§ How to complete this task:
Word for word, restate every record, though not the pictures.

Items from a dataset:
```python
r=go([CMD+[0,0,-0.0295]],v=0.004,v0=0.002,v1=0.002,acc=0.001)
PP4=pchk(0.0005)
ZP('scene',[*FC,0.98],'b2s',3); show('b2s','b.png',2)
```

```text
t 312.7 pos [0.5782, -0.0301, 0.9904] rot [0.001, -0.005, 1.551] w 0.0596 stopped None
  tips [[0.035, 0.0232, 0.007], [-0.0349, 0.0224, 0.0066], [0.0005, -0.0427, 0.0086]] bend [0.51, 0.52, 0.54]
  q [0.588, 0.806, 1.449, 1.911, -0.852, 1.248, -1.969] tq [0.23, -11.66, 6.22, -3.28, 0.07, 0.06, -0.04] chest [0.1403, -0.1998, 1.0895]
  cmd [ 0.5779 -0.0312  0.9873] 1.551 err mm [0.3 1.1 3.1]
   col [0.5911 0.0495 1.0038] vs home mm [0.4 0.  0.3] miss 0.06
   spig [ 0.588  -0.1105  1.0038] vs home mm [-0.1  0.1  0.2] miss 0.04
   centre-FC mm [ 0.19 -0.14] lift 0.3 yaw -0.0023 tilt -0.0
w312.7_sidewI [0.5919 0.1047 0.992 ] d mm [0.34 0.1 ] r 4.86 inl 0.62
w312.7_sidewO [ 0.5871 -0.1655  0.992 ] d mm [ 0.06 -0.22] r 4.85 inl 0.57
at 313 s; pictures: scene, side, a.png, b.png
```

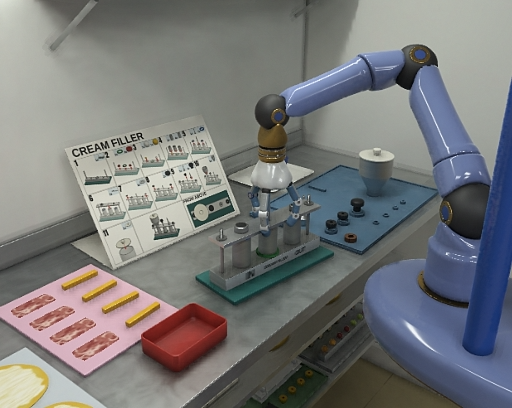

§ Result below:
```python
r=go([CMD+[0,0,-0.0295]],v=0.004,v0=0.002,v1=0.002,acc=0.001)
PP4=pchk(0.0005)
ZP('scene',[*FC,0.98],'b2s',3); show('b2s','b.png',2)
```

```text
t 312.7 pos [0.5782, -0.0301, 0.9904] rot [0.001, -0.005, 1.551] w 0.0596 stopped None
  tips [[0.035, 0.0232, 0.007], [-0.0349, 0.0224, 0.0066], [0.0005, -0.0427, 0.0086]] bend [0.51, 0.52, 0.54]
  q [0.588, 0.806, 1.449, 1.911, -0.852, 1.248, -1.969] tq [0.23, -11.66, 6.22, -3.28, 0.07, 0.06, -0.04] chest [0.1403, -0.1998, 1.0895]
  cmd [ 0.5779 -0.0312  0.9873] 1.551 err mm [0.3 1.1 3.1]
   col [0.5911 0.0495 1.0038] vs home mm [0.4 0.  0.3] miss 0.06
   spig [ 0.588  -0.1105  1.0038] vs home mm [-0.1  0.1  0.2] miss 0.04
   centre-FC mm [ 0.19 -0.14] lift 0.3 yaw -0.0023 tilt -0.0
w312.7_sidewI [0.5919 0.1047 0.992 ] d mm [0.34 0.1 ] r 4.86 inl 0.62
w312.7_sidewO [ 0.5871 -0.1655  0.992 ] d mm [ 0.06 -0.22] r 4.85 inl 0.57
at 313 s; pictures: scene, side, a.png, b.png
```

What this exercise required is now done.